Many people turn to their computer or phone when they're searching for a recipe or saving a favourite, but platforms like TikTok and Reddit have renewed interest in an old tradition: the recipe box.

Some are now scouring garage and estate sales searching for boxes filled with family favourites — or bygones like tuna salad Jell-O, Swedish meat rings and chocolate sauerkraut cake.

Food columnist Elizabeth Chorney-Booth told The Homestretch on Wednesday that the trend is likely born out of a quest to stay occupied and posting on social media during COVID-19.

"They've been digging up old recipe books, and even better, people's grandmothers' recipe cards, and making all of these recipes that probably seem pretty wacky to anyone who grew up more recently than the 1970s," Chorney-Booth said.

"[And] because we're talking about social media, the weirder the better … a lot of this is more along the lines of, 'What does this weird recipe actually taste like?'"

Why all the weird food? Pilsbury, Jell-O and accessibility

According to Chorney-booth, a lot of the cookbooks with wilder recipes were published by companies like Jell-O or Pilsbury in the '50s and '60s.
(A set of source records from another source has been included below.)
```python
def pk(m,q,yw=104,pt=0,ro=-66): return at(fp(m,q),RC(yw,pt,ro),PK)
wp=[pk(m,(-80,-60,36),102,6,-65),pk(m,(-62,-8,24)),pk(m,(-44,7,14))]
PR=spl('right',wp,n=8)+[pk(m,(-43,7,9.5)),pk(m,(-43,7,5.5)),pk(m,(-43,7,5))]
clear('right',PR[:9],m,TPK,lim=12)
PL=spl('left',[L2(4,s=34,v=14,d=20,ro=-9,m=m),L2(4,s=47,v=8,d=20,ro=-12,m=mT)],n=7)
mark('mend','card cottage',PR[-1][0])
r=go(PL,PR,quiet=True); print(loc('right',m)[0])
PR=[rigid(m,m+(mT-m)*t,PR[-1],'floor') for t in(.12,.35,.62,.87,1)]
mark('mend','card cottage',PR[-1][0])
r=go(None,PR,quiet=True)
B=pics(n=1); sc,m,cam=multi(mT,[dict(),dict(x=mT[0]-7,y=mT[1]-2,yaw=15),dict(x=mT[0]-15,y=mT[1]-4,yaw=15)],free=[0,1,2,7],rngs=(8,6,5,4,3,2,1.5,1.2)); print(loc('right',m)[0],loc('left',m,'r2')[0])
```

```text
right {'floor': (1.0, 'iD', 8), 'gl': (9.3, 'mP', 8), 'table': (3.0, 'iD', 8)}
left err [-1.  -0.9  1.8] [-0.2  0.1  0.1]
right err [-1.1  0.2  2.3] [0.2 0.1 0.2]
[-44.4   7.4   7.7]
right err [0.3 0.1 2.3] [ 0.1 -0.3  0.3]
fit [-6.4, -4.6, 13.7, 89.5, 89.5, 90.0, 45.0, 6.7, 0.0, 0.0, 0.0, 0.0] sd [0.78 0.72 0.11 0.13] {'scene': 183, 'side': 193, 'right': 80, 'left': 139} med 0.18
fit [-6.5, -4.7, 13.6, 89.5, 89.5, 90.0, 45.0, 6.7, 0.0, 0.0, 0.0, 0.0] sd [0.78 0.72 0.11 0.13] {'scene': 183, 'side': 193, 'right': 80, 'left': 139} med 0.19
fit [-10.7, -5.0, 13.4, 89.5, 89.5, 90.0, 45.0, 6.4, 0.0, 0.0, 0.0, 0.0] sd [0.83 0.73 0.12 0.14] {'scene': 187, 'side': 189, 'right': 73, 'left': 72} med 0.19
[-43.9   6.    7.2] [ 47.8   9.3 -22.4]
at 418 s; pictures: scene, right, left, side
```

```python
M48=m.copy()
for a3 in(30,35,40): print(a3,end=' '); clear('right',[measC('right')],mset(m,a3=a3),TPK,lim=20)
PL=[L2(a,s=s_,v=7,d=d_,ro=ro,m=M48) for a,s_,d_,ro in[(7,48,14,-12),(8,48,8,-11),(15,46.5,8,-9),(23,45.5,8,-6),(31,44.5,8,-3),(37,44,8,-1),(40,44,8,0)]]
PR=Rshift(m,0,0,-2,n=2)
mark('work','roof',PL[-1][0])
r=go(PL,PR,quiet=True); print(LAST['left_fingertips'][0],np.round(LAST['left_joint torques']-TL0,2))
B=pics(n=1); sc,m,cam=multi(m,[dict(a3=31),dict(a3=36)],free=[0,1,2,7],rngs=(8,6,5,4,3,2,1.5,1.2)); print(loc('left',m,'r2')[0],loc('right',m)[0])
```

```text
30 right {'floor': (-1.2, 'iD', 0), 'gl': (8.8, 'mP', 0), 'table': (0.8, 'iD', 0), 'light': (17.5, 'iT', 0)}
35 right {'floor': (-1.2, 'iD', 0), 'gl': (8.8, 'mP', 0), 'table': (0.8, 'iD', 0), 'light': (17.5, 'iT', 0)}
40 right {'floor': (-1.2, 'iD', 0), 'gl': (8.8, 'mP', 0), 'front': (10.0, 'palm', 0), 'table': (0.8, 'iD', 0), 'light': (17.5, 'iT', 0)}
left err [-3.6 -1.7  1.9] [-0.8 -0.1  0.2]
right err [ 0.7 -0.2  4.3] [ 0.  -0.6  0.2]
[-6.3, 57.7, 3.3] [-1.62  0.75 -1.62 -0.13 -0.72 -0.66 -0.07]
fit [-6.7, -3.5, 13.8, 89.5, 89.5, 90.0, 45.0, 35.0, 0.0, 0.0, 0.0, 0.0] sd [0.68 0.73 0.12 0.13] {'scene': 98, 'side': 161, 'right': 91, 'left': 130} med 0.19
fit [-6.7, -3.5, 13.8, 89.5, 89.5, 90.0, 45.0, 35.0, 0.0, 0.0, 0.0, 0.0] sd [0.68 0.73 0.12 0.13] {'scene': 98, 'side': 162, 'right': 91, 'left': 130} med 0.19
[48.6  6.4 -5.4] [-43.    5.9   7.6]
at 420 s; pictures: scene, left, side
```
"They were bending over backwards to get people to use their products as much as possible, so that's why you have things like lime Jell-O with shrimp and asparagus tips floating in it being passed off as a salad," she said.

Meanwhile, recipes for TikTok recreations such as tomato soup cake or vinegar pie were likely conceptualized based on what was on hand at the time, and food was less accessible.

"Before, you know, you could get an avocado in the middle of January, just a few blocks away at the grocery store," Chorney-Booth said.

But for her, the ultimate finds are the recipe boxes that tell a story.

"I don't know anything about the people who made the [recipe] boxes that I have, but I love looking at their handwriting," Chorney-Booth said.

"The magical thing about those recipe boxes filled with personalized cards is, they're things that people actually made for their families, things that home cooks clipped out of newspapers or had passed on to them by neighbours.

"So, you can actually find some real gems."